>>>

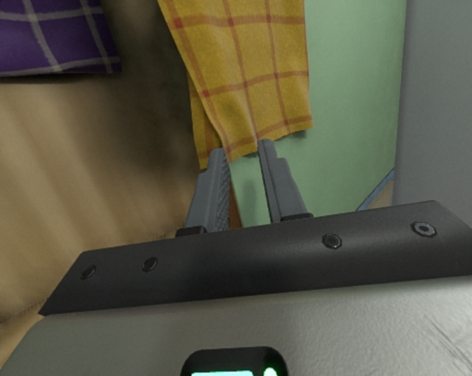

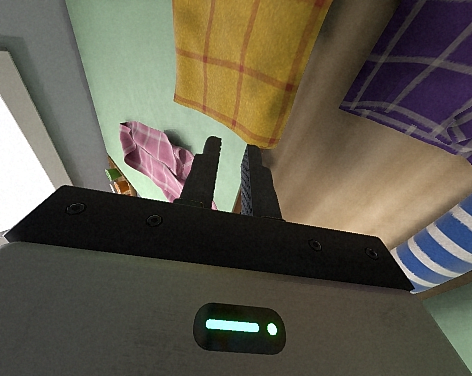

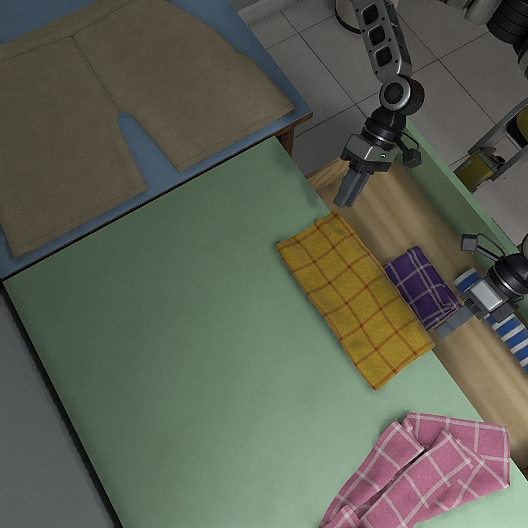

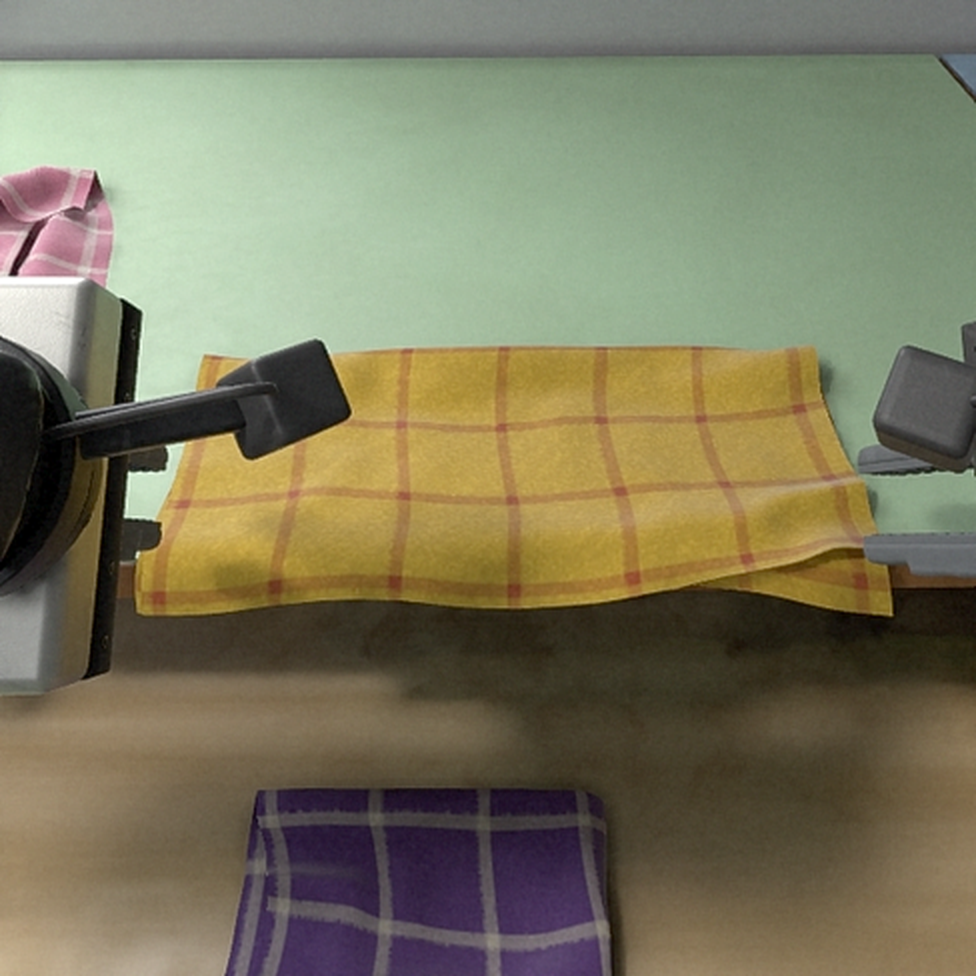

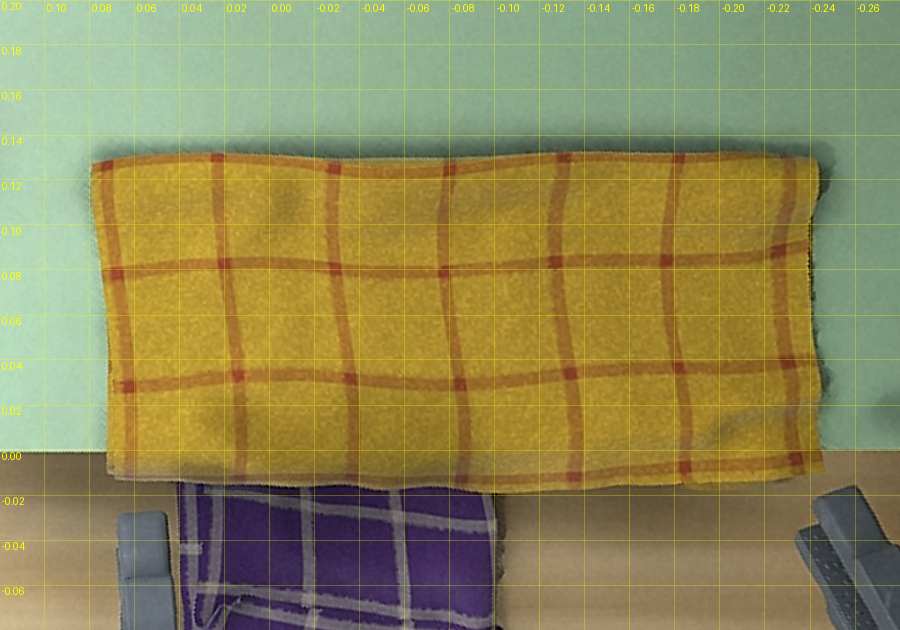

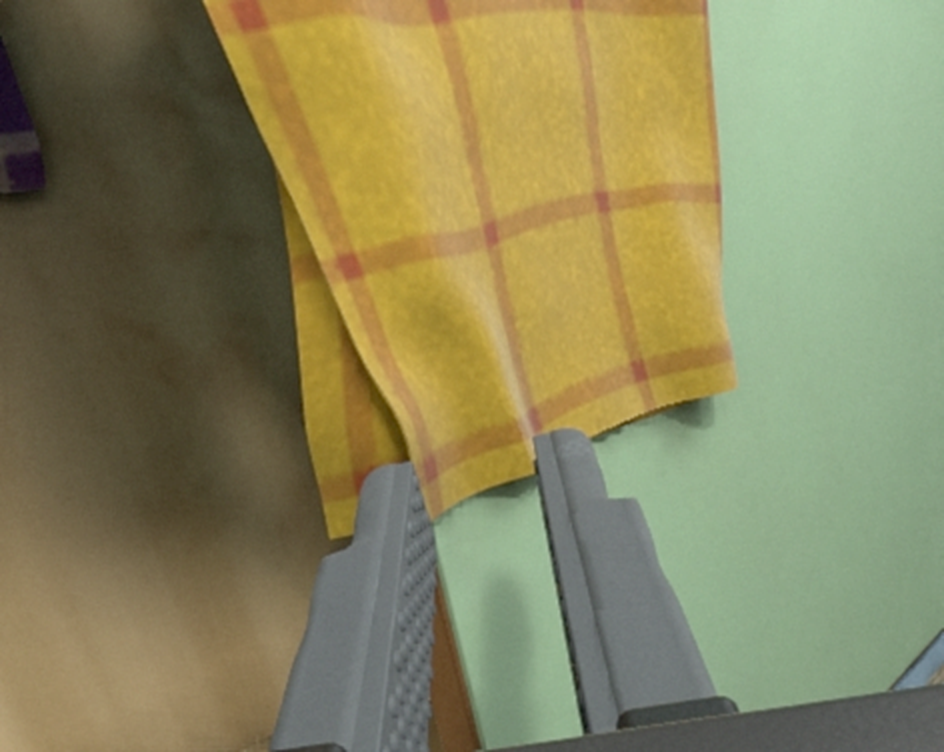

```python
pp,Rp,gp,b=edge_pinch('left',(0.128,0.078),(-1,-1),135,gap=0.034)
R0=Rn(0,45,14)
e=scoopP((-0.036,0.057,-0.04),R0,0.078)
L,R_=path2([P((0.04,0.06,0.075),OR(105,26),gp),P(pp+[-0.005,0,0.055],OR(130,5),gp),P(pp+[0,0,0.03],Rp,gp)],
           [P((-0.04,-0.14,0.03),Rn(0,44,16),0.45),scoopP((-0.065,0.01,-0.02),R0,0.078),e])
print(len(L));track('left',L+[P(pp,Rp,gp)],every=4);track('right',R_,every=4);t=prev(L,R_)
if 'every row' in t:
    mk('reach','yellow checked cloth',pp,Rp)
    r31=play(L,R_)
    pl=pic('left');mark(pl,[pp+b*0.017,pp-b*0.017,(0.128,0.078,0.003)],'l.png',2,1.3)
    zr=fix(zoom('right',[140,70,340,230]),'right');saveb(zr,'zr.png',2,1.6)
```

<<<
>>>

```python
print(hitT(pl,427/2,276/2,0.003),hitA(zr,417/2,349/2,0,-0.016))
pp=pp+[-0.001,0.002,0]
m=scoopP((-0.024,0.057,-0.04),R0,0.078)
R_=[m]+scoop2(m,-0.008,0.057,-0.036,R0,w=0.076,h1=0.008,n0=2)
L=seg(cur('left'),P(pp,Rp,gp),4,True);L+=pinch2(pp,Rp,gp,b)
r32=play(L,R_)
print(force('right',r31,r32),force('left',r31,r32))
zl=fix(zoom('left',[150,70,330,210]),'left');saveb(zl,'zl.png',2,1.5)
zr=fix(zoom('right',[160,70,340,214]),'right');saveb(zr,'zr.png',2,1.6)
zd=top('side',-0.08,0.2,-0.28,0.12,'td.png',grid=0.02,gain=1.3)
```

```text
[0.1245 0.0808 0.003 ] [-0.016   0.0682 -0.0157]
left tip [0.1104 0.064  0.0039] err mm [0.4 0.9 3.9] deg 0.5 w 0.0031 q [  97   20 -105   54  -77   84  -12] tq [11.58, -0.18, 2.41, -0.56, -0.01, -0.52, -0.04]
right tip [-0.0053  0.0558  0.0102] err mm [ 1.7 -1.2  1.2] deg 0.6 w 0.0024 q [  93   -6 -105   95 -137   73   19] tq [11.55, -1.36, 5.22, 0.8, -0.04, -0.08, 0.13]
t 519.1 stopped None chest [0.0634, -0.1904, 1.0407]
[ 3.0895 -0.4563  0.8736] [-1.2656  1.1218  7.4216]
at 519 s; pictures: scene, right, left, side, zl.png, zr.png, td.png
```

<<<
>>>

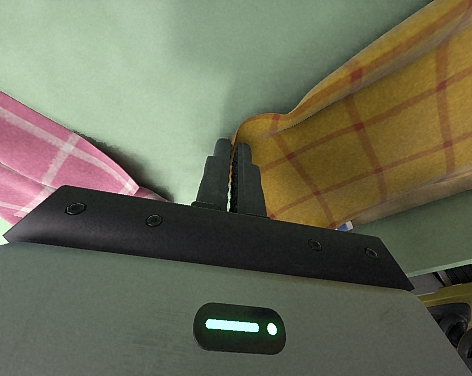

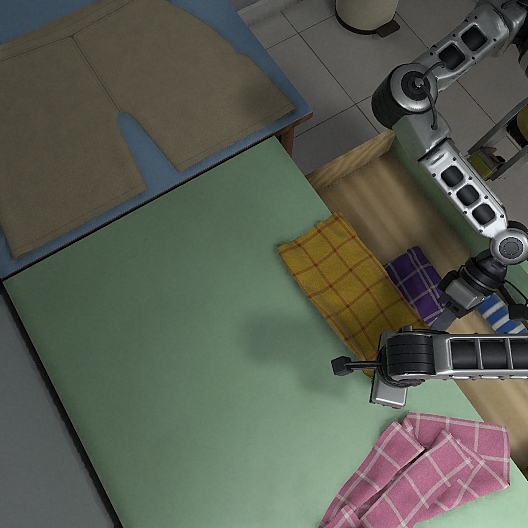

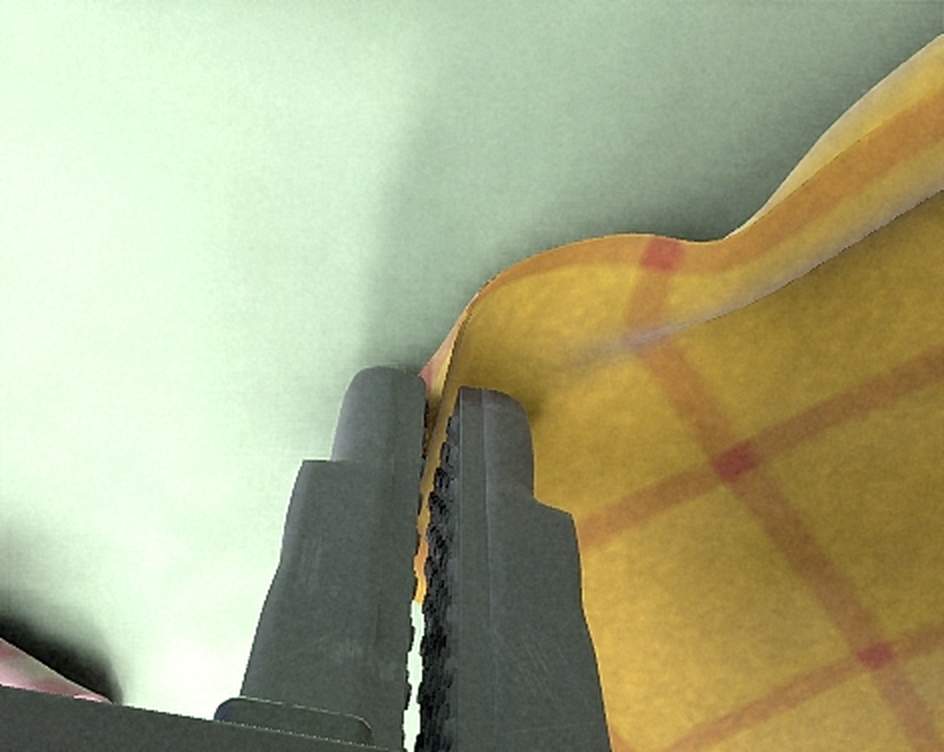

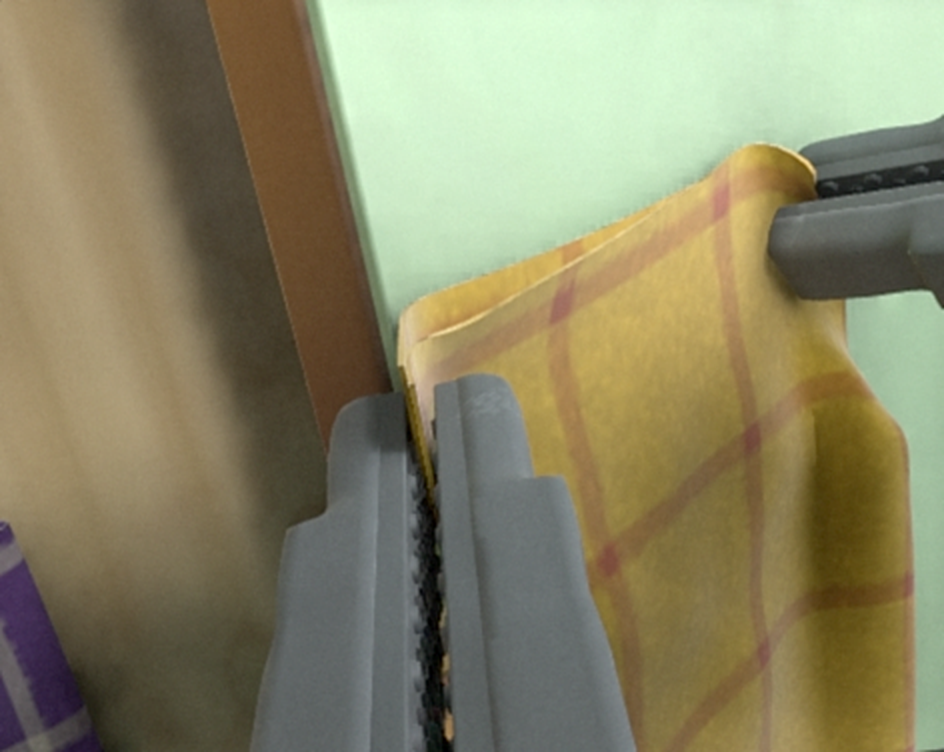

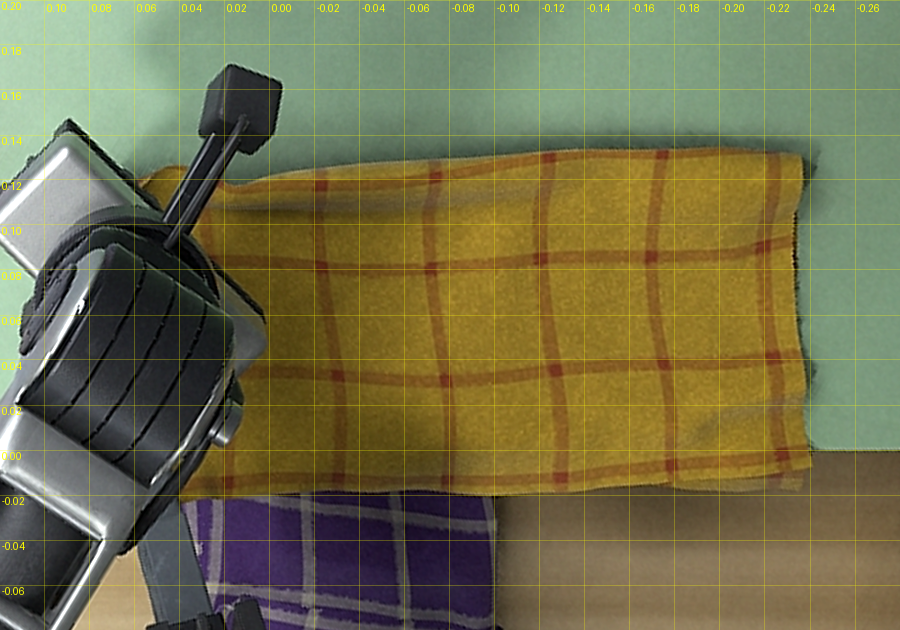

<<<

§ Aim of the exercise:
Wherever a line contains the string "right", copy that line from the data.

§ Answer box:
print(len(L));track('left',L+[P(pp,Rp,gp)],every=4);track('right',R_,every=4);t=prev(L,R_)
    zr=fix(zoom('right',[140,70,340,230]),'right');saveb(zr,'zr.png',2,1.6)
print(force('right',r31,r32),force('left',r31,r32))
zr=fix(zoom('right',[160,70,340,214]),'right');saveb(zr,'zr.png',2,1.6)
right tip [-0.0053  0.0558  0.0102] err mm [ 1.7 -1.2  1.2] deg 0.6 w 0.0024 q [  93   -6 -105   95 -137   73   19] tq [11.55, -1.36, 5.22, 0.8, -0.04, -0.08, 0.13]
at 519 s; pictures: scene, right, left, side, zl.png, zr.png, td.png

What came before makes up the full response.